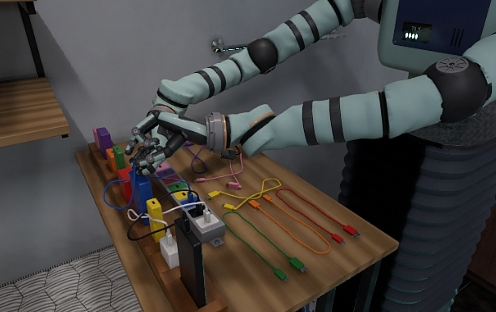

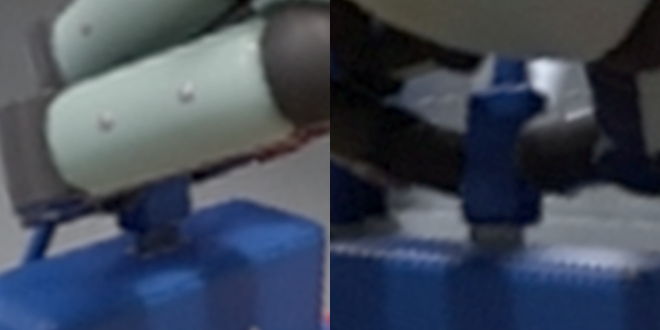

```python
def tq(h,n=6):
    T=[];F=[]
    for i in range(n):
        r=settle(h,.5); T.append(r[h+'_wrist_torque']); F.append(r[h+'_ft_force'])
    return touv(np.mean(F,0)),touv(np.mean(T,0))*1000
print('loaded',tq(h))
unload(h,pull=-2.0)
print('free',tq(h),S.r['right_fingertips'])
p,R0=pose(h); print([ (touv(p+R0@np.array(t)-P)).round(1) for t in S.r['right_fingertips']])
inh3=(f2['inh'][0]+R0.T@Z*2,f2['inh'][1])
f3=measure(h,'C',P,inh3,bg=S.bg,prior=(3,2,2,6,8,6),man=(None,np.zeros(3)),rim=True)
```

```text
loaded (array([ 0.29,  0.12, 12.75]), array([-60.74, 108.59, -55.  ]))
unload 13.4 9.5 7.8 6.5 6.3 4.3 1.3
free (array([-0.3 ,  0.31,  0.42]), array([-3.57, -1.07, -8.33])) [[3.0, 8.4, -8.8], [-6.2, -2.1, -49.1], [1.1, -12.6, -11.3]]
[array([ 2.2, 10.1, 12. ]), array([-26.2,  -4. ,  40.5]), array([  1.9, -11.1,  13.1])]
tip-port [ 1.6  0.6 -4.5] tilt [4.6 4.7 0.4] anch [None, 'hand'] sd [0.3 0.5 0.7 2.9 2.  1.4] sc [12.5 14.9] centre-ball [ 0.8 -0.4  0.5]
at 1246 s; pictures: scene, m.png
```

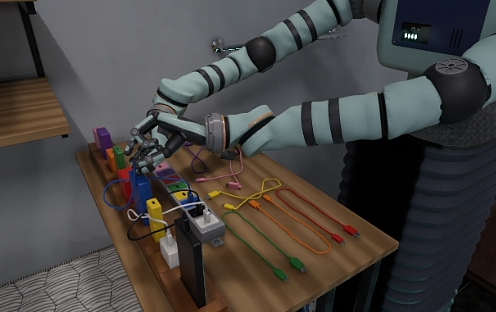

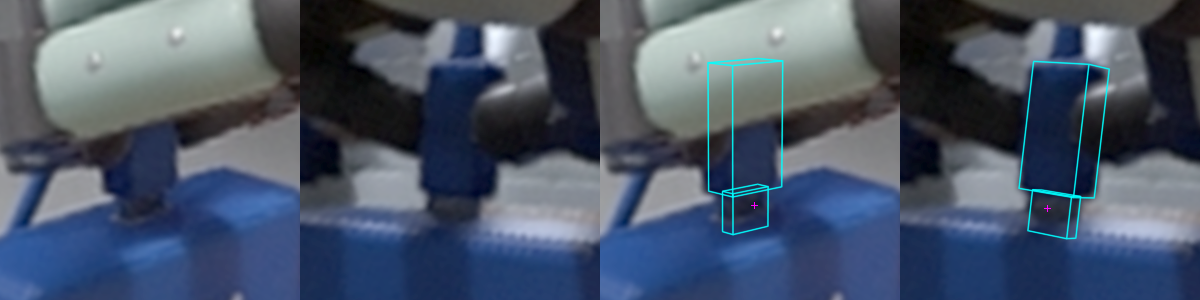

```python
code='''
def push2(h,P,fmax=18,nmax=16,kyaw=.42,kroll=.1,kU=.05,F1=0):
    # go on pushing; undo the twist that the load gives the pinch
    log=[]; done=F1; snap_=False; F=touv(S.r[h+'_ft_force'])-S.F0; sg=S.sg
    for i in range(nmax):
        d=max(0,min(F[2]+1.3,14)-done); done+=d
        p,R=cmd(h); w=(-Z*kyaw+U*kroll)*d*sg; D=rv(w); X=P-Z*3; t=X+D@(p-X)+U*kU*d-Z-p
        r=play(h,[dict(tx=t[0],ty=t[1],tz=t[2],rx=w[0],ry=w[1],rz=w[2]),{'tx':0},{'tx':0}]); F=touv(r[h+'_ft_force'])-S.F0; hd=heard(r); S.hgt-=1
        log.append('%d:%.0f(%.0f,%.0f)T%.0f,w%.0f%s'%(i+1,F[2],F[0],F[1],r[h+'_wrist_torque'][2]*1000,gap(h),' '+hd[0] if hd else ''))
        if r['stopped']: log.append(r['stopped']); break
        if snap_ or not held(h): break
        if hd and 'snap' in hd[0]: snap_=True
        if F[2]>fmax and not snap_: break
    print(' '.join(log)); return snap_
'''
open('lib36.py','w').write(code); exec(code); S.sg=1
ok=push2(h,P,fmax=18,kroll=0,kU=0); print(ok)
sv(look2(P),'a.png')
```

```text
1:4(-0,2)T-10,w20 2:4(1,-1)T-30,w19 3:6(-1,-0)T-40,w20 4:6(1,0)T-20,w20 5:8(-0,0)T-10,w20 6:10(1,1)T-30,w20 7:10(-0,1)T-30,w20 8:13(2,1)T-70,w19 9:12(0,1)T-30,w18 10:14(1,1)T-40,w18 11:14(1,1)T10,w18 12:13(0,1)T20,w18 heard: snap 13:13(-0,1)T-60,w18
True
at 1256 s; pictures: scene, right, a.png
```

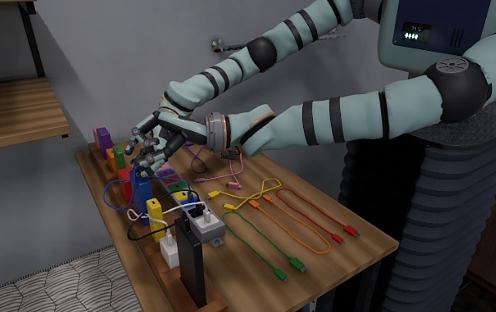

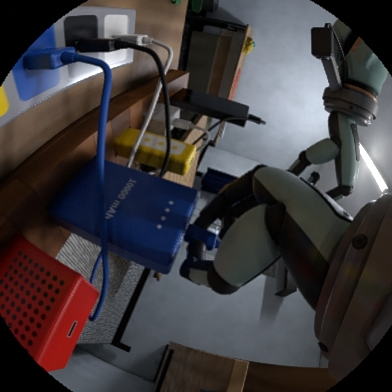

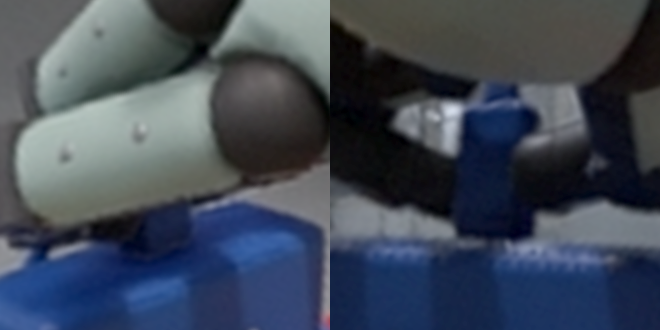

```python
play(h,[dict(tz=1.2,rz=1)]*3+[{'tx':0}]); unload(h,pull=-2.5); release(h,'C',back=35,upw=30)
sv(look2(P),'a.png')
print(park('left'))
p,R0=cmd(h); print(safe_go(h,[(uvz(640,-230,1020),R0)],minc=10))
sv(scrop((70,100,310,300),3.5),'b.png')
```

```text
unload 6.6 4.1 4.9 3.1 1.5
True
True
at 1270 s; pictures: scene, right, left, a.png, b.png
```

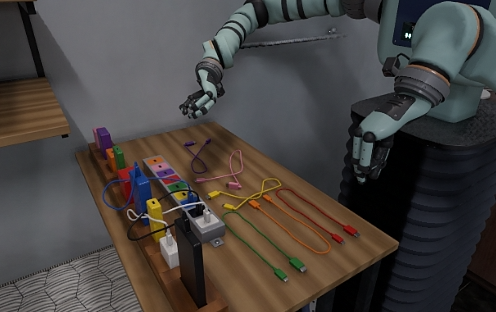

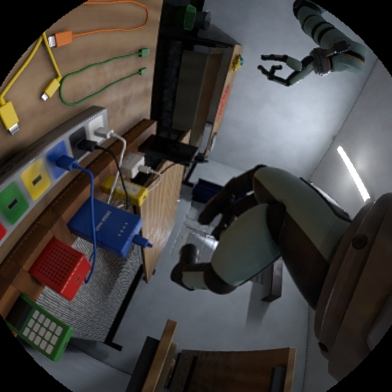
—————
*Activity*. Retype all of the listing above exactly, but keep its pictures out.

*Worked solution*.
```python
def tq(h,n=6):
    T=[];F=[]
    for i in range(n):
        r=settle(h,.5); T.append(r[h+'_wrist_torque']); F.append(r[h+'_ft_force'])
    return touv(np.mean(F,0)),touv(np.mean(T,0))*1000
print('loaded',tq(h))
unload(h,pull=-2.0)
print('free',tq(h),S.r['right_fingertips'])
p,R0=pose(h); print([ (touv(p+R0@np.array(t)-P)).round(1) for t in S.r['right_fingertips']])
inh3=(f2['inh'][0]+R0.T@Z*2,f2['inh'][1])
f3=measure(h,'C',P,inh3,bg=S.bg,prior=(3,2,2,6,8,6),man=(None,np.zeros(3)),rim=True)
```

```text
loaded (array([ 0.29,  0.12, 12.75]), array([-60.74, 108.59, -55.  ]))
unload 13.4 9.5 7.8 6.5 6.3 4.3 1.3
free (array([-0.3 ,  0.31,  0.42]), array([-3.57, -1.07, -8.33])) [[3.0, 8.4, -8.8], [-6.2, -2.1, -49.1], [1.1, -12.6, -11.3]]
[array([ 2.2, 10.1, 12. ]), array([-26.2,  -4. ,  40.5]), array([  1.9, -11.1,  13.1])]
tip-port [ 1.6  0.6 -4.5] tilt [4.6 4.7 0.4] anch [None, 'hand'] sd [0.3 0.5 0.7 2.9 2.  1.4] sc [12.5 14.9] centre-ball [ 0.8 -0.4  0.5]
at 1246 s; pictures: scene, m.png
```



```python
code='''
def push2(h,P,fmax=18,nmax=16,kyaw=.42,kroll=.1,kU=.05,F1=0):
    # go on pushing; undo the twist that the load gives the pinch
    log=[]; done=F1; snap_=False; F=touv(S.r[h+'_ft_force'])-S.F0; sg=S.sg
    for i in range(nmax):
        d=max(0,min(F[2]+1.3,14)-done); done+=d
        p,R=cmd(h); w=(-Z*kyaw+U*kroll)*d*sg; D=rv(w); X=P-Z*3; t=X+D@(p-X)+U*kU*d-Z-p
        r=play(h,[dict(tx=t[0],ty=t[1],tz=t[2],rx=w[0],ry=w[1],rz=w[2]),{'tx':0},{'tx':0}]); F=touv(r[h+'_ft_force'])-S.F0; hd=heard(r); S.hgt-=1
        log.append('%d:%.0f(%.0f,%.0f)T%.0f,w%.0f%s'%(i+1,F[2],F[0],F[1],r[h+'_wrist_torque'][2]*1000,gap(h),' '+hd[0] if hd else ''))
        if r['stopped']: log.append(r['stopped']); break
        if snap_ or not held(h): break
        if hd and 'snap' in hd[0]: snap_=True
        if F[2]>fmax and not snap_: break
    print(' '.join(log)); return snap_
'''
open('lib36.py','w').write(code); exec(code); S.sg=1
ok=push2(h,P,fmax=18,kroll=0,kU=0); print(ok)
sv(look2(P),'a.png')
```

```text
1:4(-0,2)T-10,w20 2:4(1,-1)T-30,w19 3:6(-1,-0)T-40,w20 4:6(1,0)T-20,w20 5:8(-0,0)T-10,w20 6:10(1,1)T-30,w20 7:10(-0,1)T-30,w20 8:13(2,1)T-70,w19 9:12(0,1)T-30,w18 10:14(1,1)T-40,w18 11:14(1,1)T10,w18 12:13(0,1)T20,w18 heard: snap 13:13(-0,1)T-60,w18
True
at 1256 s; pictures: scene, right, a.png
```




```python
play(h,[dict(tz=1.2,rz=1)]*3+[{'tx':0}]); unload(h,pull=-2.5); release(h,'C',back=35,upw=30)
sv(look2(P),'a.png')
print(park('left'))
p,R0=cmd(h); print(safe_go(h,[(uvz(640,-230,1020),R0)],minc=10))
sv(scrop((70,100,310,300),3.5),'b.png')
```

```text
unload 6.6 4.1 4.9 3.1 1.5
True
True
at 1270 s; pictures: scene, right, left, a.png, b.png
```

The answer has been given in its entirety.